De printer gebruiken terwijl u niet thuis bent
Voorbereidingen voordat u weggaat
Door uw computer en de printer te verbinden via Draadloos direct, kunt u vanaf uw computer afdrukken, zelfs als u niet thuis bent.
In dit gedeelte wordt beschreven hoe u een instelling voor een Draadloos direct-verbinding en het printerpictogram kunt opslaan op de computer.
Belangrijk
- Wanneer u deze verbinding buiten gebruikt, moet u niet verbinden met een 5 GHz-netwerk (SSID).
- Schakel de printer uit wanneer u deze buitenshuis vervoert. Zie Beperkingen voor meer informatie.
Stel Draadloos direct in op de printer.
Selecteer
(Instellen) op het startscherm van het LCD-scherm van de printer en druk op de knop OK.Selecteer LAN-instellingen (LAN settings) en druk op de knop OK.
Selecteer Wi-Fi en druk op de knop OK.
Selecteer Geavanceerde modus (Advanced mode) en druk op de knop OK.
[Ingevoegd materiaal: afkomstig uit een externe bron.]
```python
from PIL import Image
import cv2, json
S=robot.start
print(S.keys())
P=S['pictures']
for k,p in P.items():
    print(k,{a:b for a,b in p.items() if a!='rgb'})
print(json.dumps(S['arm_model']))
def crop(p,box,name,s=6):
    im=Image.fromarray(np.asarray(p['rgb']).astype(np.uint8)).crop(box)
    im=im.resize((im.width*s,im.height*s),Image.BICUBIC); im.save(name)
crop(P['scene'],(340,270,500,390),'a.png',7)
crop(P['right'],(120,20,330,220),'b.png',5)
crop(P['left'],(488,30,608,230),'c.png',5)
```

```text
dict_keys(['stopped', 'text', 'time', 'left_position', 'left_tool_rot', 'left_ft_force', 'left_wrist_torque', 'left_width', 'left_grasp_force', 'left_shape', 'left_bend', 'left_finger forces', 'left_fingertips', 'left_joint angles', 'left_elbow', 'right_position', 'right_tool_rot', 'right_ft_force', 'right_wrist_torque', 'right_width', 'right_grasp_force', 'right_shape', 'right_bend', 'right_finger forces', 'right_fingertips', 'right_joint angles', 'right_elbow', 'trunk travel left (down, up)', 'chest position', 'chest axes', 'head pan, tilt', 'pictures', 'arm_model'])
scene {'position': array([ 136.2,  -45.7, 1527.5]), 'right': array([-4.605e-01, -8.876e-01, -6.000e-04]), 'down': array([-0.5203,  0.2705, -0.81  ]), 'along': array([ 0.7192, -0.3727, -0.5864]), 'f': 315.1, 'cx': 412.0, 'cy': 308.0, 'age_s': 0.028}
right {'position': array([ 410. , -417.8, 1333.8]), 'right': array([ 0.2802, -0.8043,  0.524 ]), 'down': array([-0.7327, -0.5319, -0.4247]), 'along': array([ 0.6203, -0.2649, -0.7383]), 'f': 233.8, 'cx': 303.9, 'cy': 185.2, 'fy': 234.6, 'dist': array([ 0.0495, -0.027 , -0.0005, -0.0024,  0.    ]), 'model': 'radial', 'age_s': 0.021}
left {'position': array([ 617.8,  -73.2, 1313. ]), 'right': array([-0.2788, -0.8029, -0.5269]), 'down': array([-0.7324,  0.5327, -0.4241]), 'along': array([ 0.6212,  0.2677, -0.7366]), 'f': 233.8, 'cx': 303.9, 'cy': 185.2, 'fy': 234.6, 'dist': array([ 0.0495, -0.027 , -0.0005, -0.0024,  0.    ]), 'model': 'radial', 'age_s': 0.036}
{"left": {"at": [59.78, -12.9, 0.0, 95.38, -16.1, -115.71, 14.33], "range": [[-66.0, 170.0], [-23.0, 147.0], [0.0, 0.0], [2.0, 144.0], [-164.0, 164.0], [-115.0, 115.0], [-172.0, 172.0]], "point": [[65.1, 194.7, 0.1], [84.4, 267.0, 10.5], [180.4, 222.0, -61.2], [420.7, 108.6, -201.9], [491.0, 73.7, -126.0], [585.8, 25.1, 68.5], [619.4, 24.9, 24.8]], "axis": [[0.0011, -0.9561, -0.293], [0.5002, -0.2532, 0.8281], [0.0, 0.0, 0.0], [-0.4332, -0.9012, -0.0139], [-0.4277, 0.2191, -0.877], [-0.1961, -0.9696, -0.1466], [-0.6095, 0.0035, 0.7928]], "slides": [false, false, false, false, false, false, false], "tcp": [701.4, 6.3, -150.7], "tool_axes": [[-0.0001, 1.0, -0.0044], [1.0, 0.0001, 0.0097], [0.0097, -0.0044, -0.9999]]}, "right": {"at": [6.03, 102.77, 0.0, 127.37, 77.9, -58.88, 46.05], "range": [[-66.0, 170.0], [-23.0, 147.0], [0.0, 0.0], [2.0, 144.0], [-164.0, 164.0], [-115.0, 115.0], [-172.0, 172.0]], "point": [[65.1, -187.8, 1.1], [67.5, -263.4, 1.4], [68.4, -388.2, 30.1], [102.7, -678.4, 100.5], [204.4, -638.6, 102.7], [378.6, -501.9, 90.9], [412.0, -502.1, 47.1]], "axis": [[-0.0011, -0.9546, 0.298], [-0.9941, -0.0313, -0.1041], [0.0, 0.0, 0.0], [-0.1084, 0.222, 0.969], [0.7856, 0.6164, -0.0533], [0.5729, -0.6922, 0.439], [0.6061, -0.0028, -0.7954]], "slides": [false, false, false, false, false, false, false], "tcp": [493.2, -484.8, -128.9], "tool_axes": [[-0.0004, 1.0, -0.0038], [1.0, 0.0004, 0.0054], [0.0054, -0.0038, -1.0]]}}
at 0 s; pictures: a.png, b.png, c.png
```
Selecteer Uitschakelen (Disable) en druk op de knop OK.
Druk eenmaal op
(knop Terug) op de printer om terug te keren naar het vorige scherm.Selecteer Draadloos direct (Wireless Direct) en druk op de knop OK.
Selecteer Geavanceerde modus (Advanced mode) en druk op de knop OK.
Volg de instructies op het scherm om Draadloos direct in te schakelen.
Selecteer AAN (ON) in het bevestigingsscherm voor het wachtwoord en druk op de knop OK.
-
Schrijf het wachtwoord op.
Het wachtwoord wordt gebruikt wanneer een computer wordt verbonden met de printer.
Druk op de knop OK.
Selecteer 2.4GHz/5GHz-switch (2.4GHz/5GHz switch), selecteer de frequentieband die u wilt gebruiken en druk vervolgens op de knop OK.
Maak een pictogram voor Draadloos direct op de computer.
Voor Windows:
Klik op het netwerkpictogram onderaan het bureaublad.
Druk op de knop Wi-Fi om Wi-Fi in te schakelen.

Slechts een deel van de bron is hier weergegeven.